The CFIF came into existence in line with financial benchmark reforms implemented in Canada after the 2008-2009 financial crisis.

Canada is the only major country to retain the BA lending model that long. It is an old construct that has been -globally discontinued, according to "Primer on Canadian ABCP" published in June 2024 by the BA Transition Virtual Network (BATVN, one of the working groups formed by CFIF to review alternative products that support the transition away from BAs.

CFIF also brought together over 80 industry experts, including 30 buy-side investors, banks, dealers, issuers, asset managers, pension funds and insurers, to discuss BA replacements.|The resulting report, "Impact of CDOR Cessation on Bankers' Acceptance Market" noted that investors have varying liquidity, yield, term, credit quality, amount, and predictability of issuance needs, "which demand varying degrees of implementation complexity amongst potential BA substitutes," and planning.

It highlights that while financial issuers and borrowers prefer longer-term funding, money-market investors tend to prefer shorter-term investment instruments. "Consequently, it is unlikely that a single instrument will emerge to fully replace BAs in the one-month tenure, which constitutes the vast majority of BA issuance."

In addition, some money market investors governed by restrictive regulations may not be able to access new products. Hence, expansion of the investable money market universe in Canada, including through the development of new types of investment products, will play an important role in facilitating an orderly transition away from BAs after the CDOR cessation, according to the report.

Fitch analysts agree that no single instrument will wholly replace BAs, but ABCP is a strong candidate.

The case for ABCP

BATVN identified ABCP paper as a gainful BA substitute that "results in another type of money market product for investors."

ABCP provides competitive yield relative to unsecured corporate CP or BA, according to BATVN, and an improved risk profile. At maturity ABCP investors are repaid directly from the cash flows on the underlying asset pool, or if the ABCP is not fully refinanced, through a draw on the liquidity facilities provided by the ABCP's sponsoring bank.

Major Canadian banks typically sponsor ABCP, which are backed by diverse underlying assets such as auto loans, credit card receivables, and residential mortgages, allowing the ABCP market to potentially expand and partially fill the anticipated $90 billion gap stemming from the cessation of BAs issuance, Fitch analysts explained.
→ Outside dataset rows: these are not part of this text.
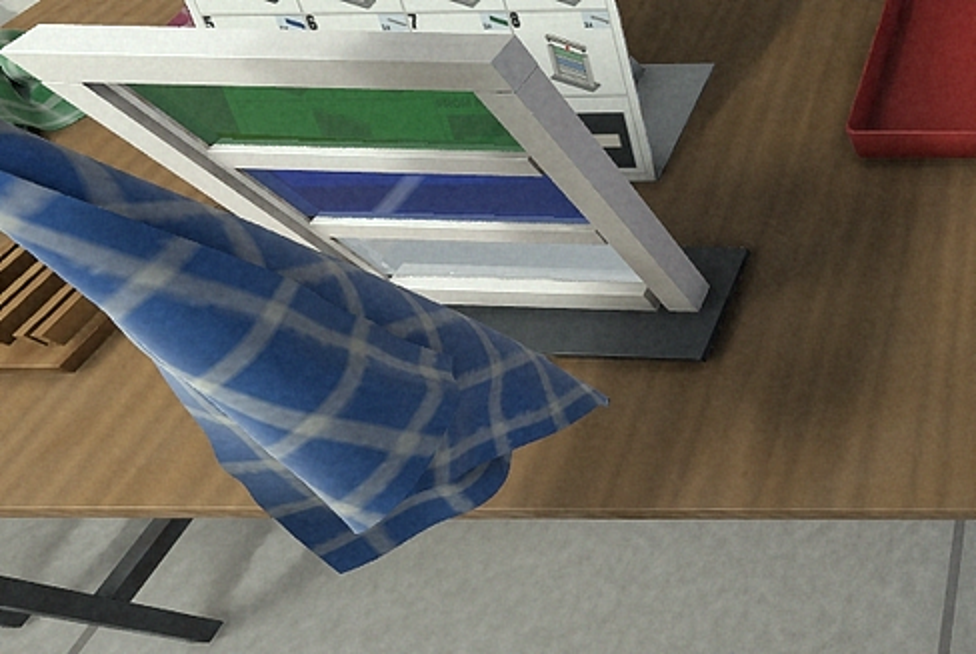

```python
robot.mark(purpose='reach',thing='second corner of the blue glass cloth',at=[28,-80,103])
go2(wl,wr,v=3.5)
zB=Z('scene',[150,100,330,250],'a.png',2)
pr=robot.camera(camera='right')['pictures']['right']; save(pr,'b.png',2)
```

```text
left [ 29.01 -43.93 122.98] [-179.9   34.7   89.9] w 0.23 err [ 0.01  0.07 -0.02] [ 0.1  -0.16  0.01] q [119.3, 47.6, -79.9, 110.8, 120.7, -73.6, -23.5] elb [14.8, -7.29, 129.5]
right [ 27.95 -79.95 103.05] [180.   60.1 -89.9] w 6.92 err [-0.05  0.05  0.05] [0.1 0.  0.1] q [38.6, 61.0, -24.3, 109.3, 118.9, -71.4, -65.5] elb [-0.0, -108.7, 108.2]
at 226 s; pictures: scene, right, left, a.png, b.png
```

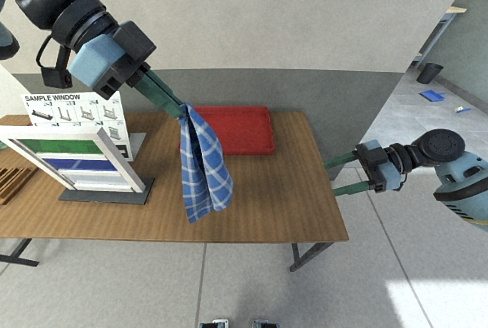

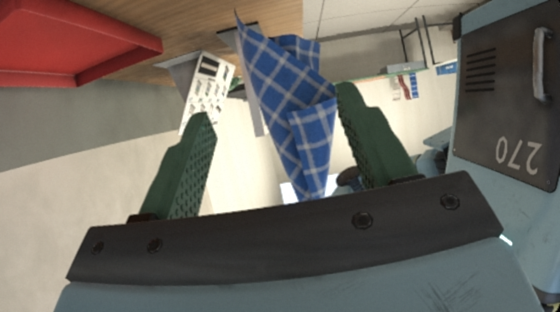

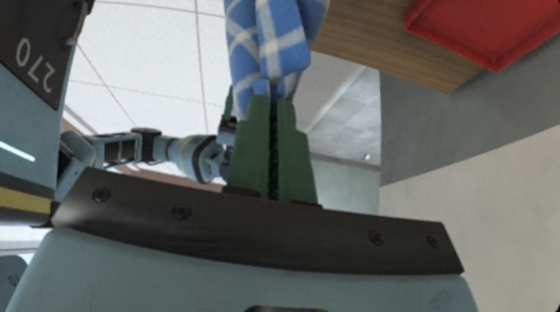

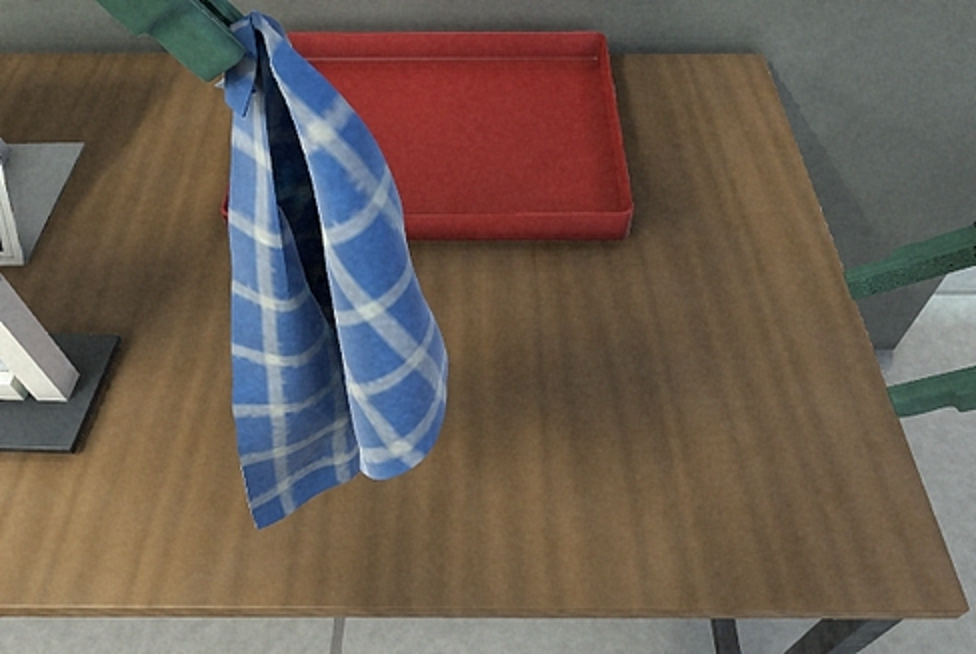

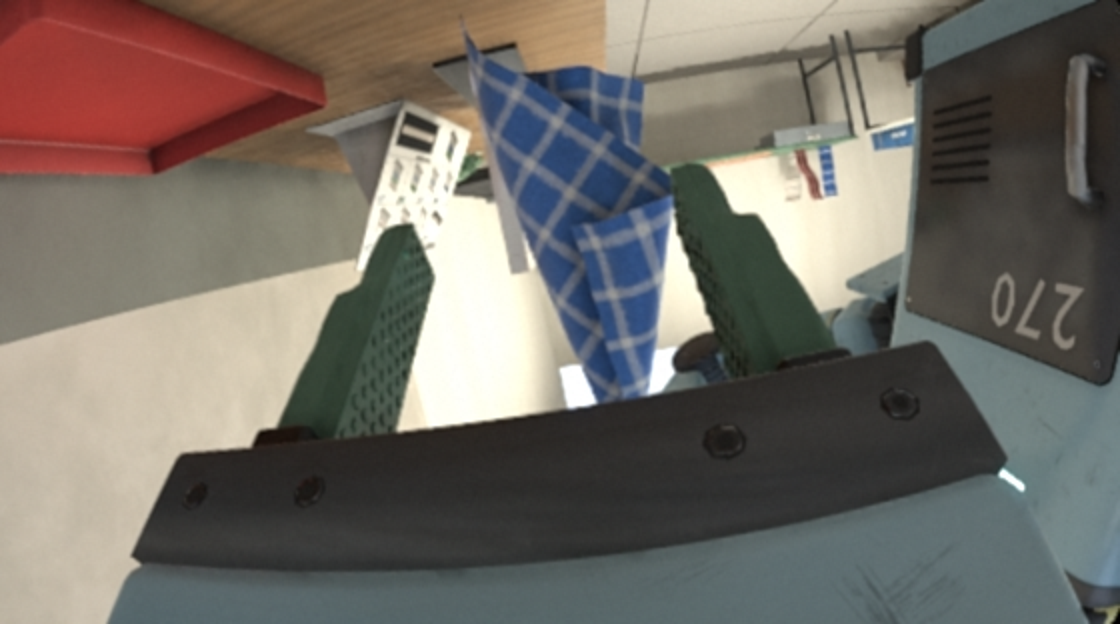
Traditional multi-seller ABCP programs represent nearly the entire Canadian ABCP market, which has reinvented itself since the crisis, according to Fitch.
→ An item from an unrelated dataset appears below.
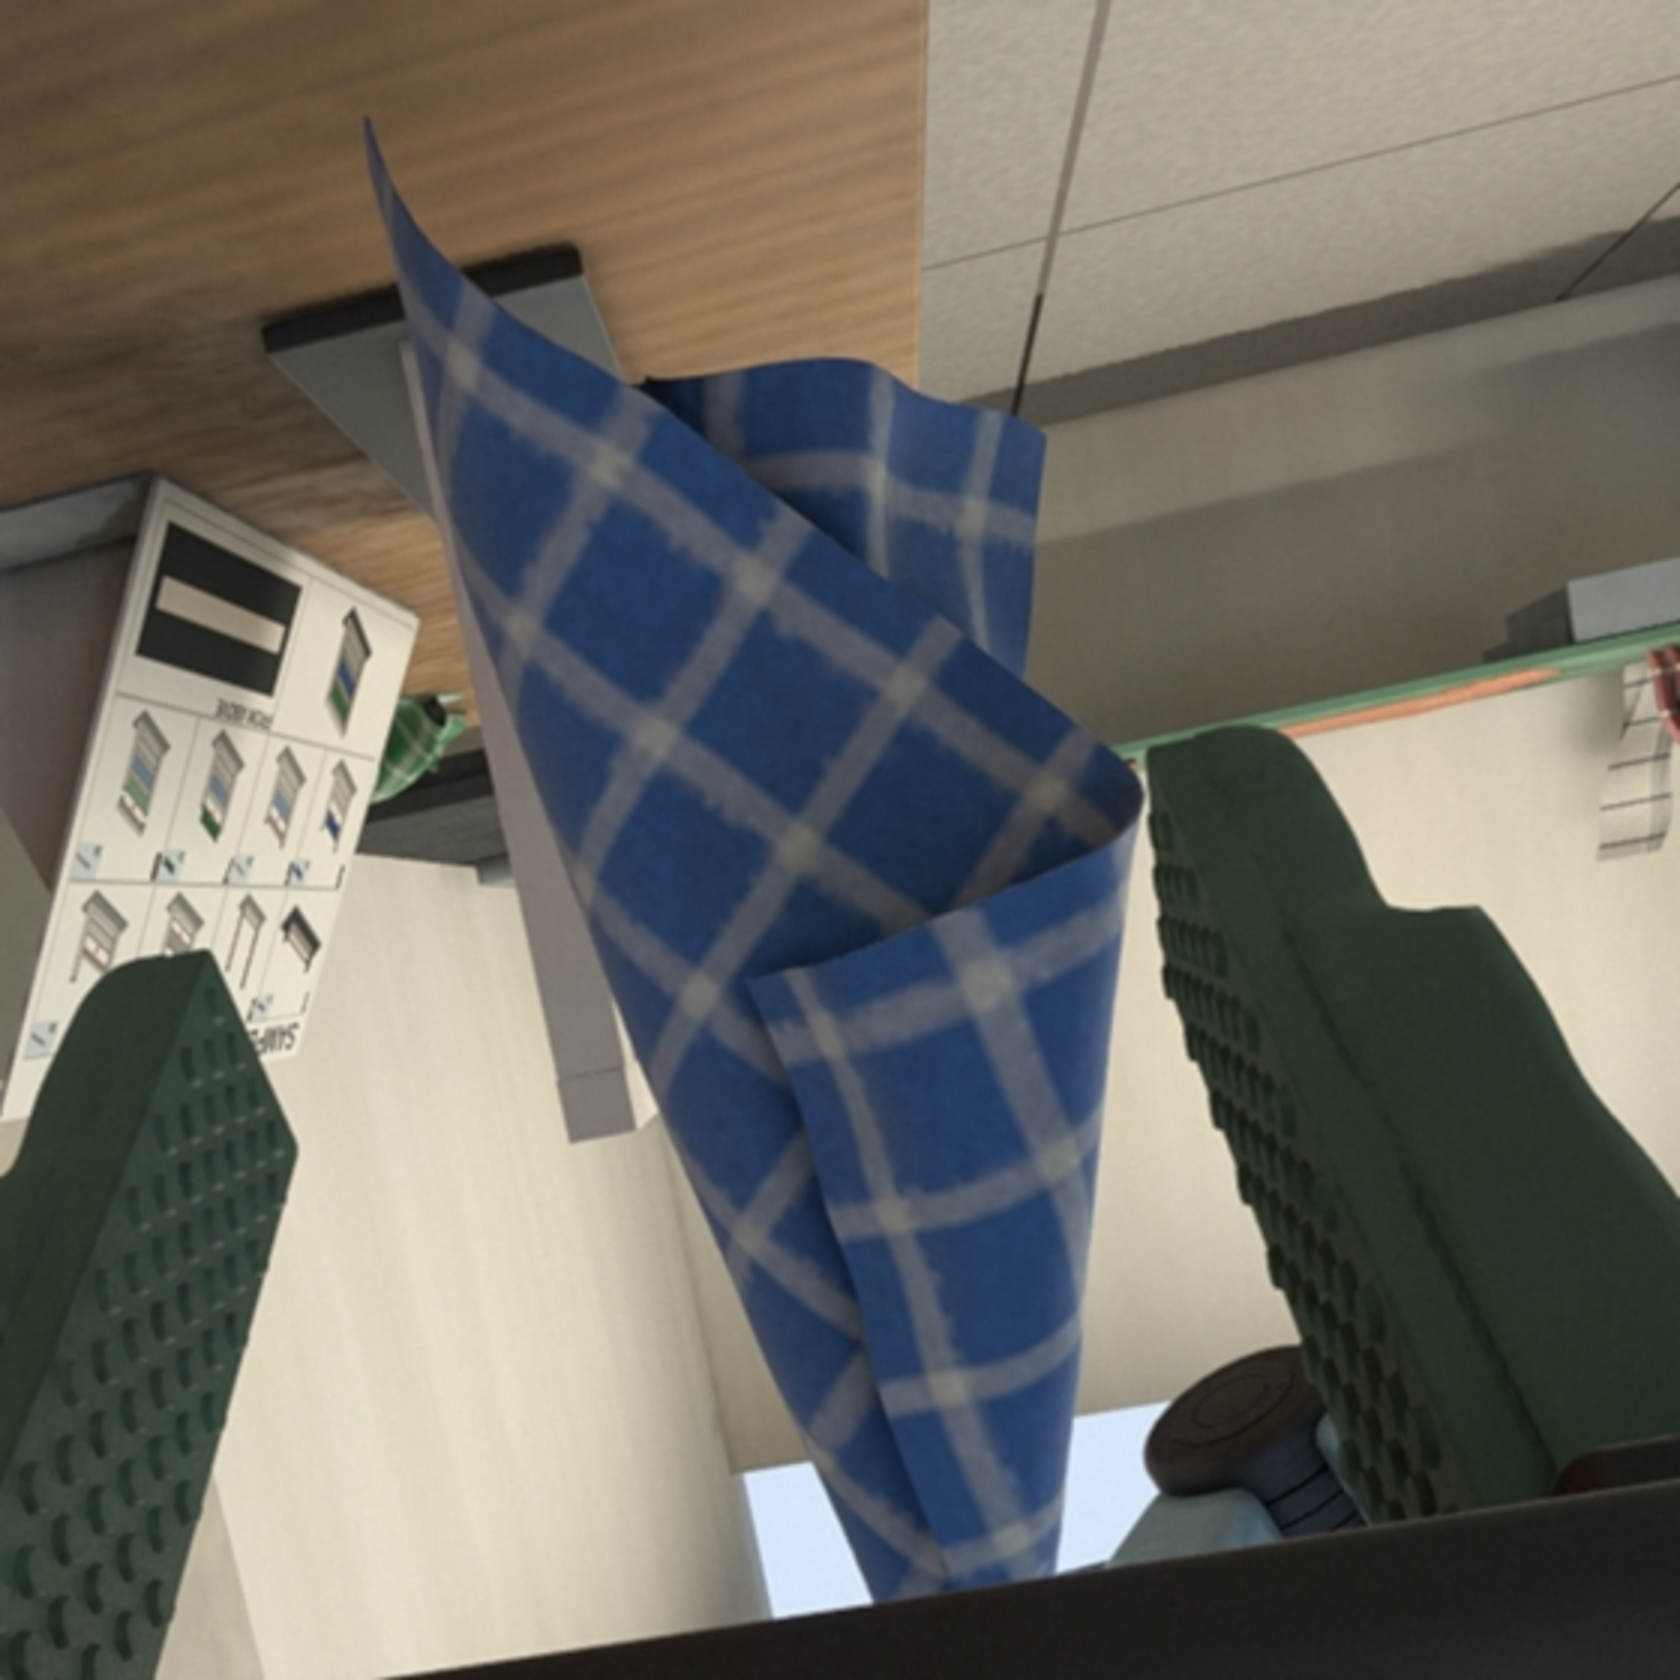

Bank conduits issued these short-term notes at a discount so investors could profit at maturity. Terms vary from 30 days to one year.

Prior to the 2008-2009 financial crisis both banks and non-banks sponsored Canadian ABCP.
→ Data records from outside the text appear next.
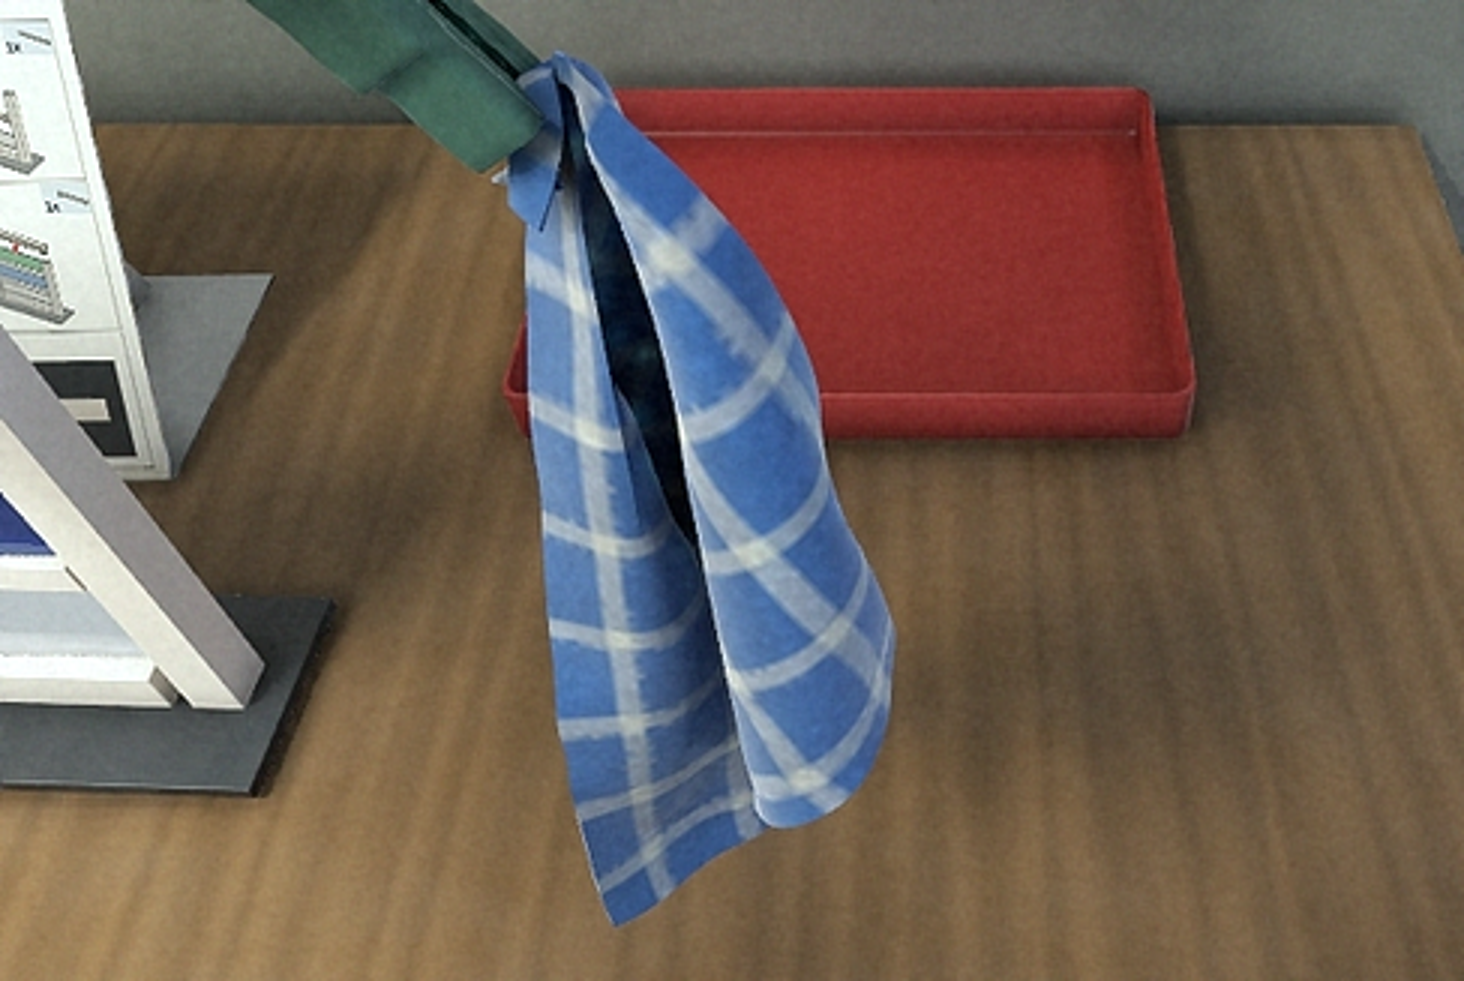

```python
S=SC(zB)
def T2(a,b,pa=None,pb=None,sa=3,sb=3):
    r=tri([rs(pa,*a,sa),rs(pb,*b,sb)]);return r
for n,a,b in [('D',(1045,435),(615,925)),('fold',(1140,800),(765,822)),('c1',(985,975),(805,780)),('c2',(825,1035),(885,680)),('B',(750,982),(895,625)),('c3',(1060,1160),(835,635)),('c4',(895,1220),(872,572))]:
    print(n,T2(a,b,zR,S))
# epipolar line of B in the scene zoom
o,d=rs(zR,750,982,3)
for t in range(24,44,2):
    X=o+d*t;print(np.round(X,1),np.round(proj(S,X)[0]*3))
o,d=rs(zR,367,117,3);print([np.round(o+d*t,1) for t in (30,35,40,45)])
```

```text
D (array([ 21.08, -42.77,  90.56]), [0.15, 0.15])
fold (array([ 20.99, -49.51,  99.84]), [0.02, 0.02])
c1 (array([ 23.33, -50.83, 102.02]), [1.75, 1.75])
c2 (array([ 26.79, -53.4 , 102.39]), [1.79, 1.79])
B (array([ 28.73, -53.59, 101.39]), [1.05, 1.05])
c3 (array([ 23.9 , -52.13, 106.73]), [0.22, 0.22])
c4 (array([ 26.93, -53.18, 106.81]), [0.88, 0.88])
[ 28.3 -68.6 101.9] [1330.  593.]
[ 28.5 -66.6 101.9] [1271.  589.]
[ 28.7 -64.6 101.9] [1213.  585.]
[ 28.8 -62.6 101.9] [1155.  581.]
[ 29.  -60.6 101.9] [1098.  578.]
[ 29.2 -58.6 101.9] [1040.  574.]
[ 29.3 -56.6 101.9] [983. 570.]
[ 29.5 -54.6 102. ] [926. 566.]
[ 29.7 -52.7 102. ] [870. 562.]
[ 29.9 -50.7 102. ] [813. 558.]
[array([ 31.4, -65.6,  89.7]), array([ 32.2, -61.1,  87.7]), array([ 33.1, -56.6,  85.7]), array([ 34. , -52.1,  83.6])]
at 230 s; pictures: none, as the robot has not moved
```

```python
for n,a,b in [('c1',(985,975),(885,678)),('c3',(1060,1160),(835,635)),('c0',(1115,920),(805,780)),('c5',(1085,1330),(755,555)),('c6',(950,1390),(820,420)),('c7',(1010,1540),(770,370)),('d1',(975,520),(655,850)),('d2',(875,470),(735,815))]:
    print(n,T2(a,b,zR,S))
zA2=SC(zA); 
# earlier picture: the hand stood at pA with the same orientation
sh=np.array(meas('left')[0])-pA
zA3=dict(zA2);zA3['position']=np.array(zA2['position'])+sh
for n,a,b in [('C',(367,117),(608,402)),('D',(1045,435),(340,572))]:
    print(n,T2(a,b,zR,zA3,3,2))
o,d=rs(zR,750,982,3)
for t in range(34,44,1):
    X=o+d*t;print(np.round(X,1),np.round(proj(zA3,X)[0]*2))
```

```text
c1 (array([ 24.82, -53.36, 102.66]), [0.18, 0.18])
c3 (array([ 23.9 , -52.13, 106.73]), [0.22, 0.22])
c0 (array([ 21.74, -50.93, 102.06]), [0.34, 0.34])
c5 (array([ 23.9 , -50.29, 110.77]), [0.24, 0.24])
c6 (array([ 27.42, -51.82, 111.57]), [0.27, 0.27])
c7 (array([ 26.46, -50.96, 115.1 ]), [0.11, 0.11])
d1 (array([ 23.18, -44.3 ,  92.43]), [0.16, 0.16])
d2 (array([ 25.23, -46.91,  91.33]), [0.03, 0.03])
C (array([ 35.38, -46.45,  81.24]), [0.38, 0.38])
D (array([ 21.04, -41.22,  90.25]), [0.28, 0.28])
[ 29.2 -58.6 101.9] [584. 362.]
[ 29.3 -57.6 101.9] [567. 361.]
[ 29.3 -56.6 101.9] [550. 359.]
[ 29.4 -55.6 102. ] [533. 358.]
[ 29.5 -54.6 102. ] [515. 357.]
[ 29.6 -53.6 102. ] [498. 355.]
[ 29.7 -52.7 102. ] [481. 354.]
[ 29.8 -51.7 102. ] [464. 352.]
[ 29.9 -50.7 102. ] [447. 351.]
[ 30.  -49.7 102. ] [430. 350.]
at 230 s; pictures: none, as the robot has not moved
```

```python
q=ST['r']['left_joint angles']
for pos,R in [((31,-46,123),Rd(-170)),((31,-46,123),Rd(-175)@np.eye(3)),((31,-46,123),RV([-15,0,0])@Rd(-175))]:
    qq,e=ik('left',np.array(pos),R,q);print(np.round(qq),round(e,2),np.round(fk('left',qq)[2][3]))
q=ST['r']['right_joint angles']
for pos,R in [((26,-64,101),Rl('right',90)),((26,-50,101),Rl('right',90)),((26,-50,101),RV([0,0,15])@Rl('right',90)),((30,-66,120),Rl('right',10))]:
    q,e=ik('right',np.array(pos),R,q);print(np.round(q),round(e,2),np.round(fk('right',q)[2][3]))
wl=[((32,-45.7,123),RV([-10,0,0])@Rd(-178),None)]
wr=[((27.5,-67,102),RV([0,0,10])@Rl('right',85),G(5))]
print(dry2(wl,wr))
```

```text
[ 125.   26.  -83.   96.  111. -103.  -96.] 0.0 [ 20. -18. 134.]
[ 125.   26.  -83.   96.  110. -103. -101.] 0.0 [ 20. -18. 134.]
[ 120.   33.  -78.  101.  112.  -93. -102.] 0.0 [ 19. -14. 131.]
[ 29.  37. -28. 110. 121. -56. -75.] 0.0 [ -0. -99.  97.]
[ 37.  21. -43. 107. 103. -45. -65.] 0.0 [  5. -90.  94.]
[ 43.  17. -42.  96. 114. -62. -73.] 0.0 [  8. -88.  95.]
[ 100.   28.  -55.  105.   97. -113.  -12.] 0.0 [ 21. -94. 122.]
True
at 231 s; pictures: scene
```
Non-bank sponsored conduits established by private third-party financial entities typically funded mortgages and consumer loans. By 2007, a significant portion of BAs secured esoteric assets, such as collateral debt obligations. Conduit sponsors could not access funds under their liquidity support facilities due to the unique provisions of Canadian-style liquidity arrangements, which required the occurrence of a general market disruption.

Further, analysts note, approximately $32 billion worth of non-bank sponsored ABCP could not be refinanced. That led to the 2007 Montreal Accord "to freeze and attempt to restructure this troubled segment of the market," and the cessation of the non-bank sponsored Canadian ABCP sector.

Bank-sponsored issuers survived the crisis. Today they provide significantly stronger protections to ABCP investors, according to Fitch.

All bank-sponsored conduits have adopted the Global-Style Liquidity (GSL) facility, an international norm that was not a standard practice in Canada. The "Big Six" banks dominate the Canadian ABCP market. According to Bank of Canada, its primary investors are asset managers, pension funds, insurance companies and hedge funds.